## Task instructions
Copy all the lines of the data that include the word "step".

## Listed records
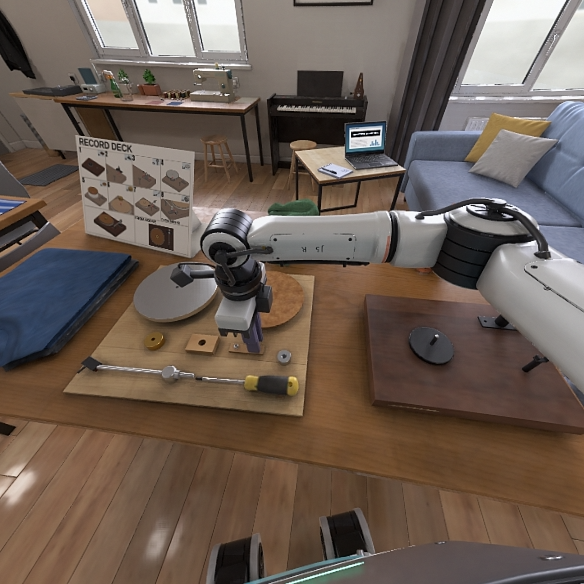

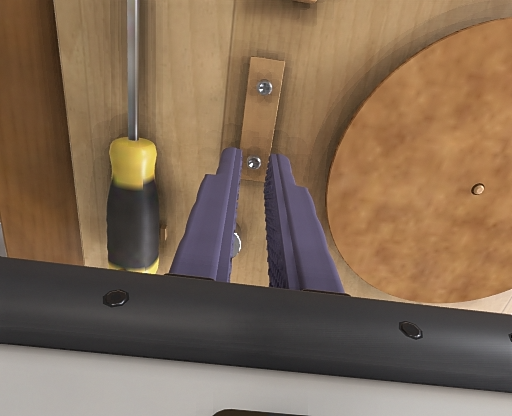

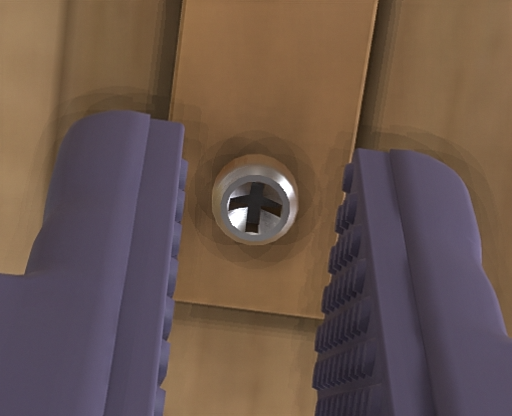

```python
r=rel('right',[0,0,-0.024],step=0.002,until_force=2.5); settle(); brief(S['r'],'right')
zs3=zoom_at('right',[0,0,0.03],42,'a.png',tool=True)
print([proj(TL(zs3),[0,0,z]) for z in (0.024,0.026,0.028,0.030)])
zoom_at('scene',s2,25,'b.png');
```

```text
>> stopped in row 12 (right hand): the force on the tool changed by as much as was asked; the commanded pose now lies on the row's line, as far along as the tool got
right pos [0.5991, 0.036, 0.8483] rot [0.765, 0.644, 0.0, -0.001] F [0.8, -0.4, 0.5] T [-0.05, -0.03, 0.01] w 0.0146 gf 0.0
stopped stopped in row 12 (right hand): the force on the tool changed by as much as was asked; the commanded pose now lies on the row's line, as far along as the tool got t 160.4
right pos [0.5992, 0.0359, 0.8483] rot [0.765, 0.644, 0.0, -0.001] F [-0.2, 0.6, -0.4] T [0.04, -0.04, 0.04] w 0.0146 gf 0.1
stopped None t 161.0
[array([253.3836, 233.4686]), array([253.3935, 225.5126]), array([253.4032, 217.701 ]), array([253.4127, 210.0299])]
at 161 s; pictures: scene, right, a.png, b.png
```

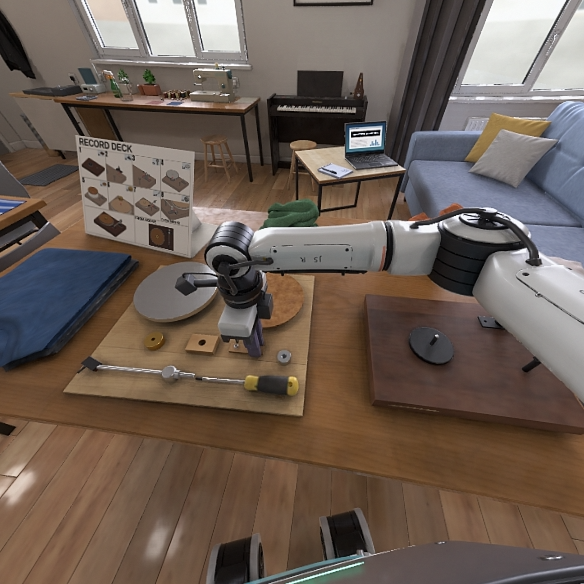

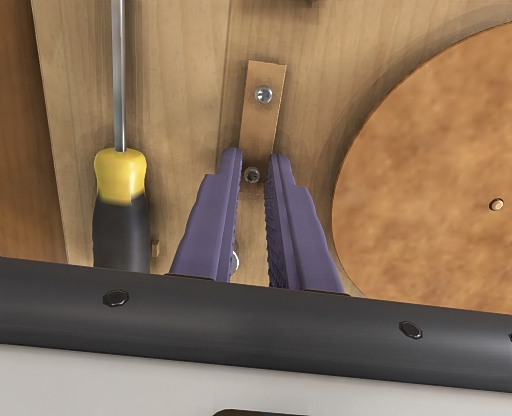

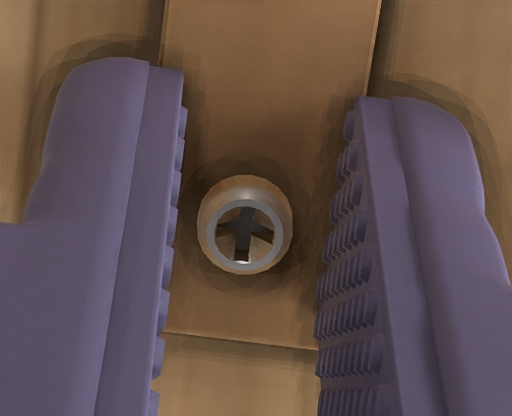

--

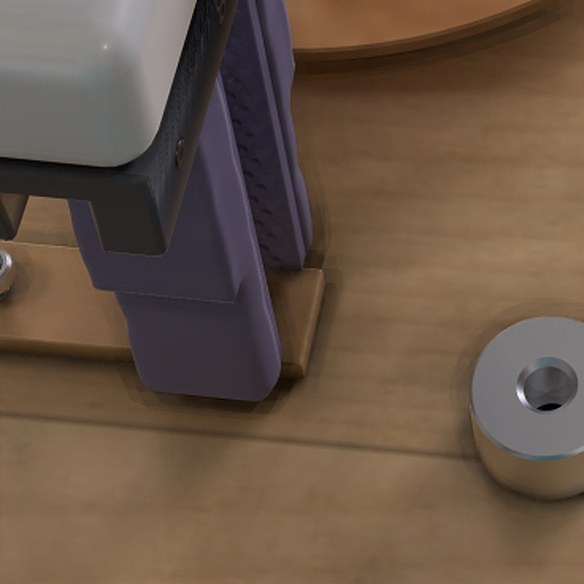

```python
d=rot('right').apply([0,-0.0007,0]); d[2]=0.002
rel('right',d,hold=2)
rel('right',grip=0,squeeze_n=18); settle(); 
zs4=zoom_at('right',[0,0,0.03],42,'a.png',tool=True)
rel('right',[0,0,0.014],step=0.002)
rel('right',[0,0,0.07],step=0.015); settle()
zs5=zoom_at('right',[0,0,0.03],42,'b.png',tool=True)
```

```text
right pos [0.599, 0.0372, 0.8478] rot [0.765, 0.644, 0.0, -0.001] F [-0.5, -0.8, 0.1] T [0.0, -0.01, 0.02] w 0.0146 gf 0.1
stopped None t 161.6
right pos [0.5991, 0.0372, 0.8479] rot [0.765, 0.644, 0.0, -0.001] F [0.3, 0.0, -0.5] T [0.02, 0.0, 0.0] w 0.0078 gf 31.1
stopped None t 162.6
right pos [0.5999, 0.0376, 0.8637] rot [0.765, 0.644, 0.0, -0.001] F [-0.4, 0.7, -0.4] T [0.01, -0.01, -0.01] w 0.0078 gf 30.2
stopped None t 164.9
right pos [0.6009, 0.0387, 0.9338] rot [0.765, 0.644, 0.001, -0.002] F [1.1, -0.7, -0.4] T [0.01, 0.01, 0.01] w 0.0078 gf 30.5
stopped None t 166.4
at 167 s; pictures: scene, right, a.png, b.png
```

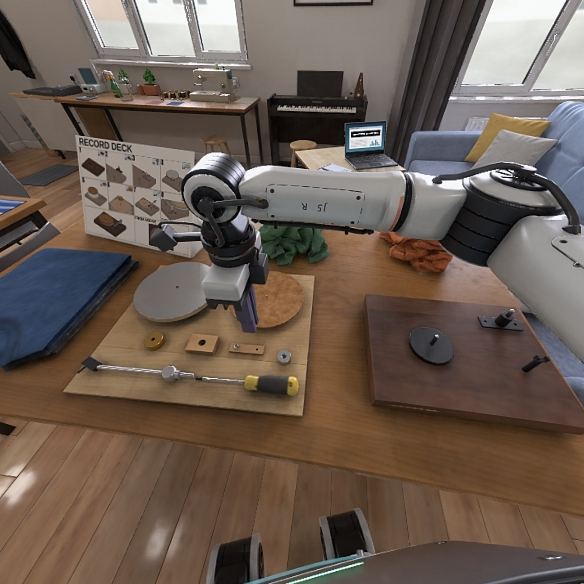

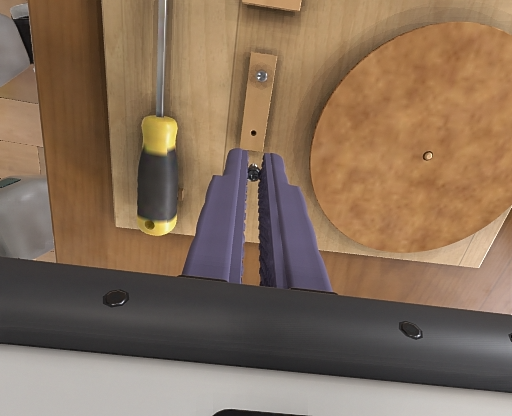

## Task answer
r=rel('right',[0,0,-0.024],step=0.002,until_force=2.5); settle(); brief(S['r'],'right')
rel('right',[0,0,0.014],step=0.002)
rel('right',[0,0,0.07],step=0.015); settle()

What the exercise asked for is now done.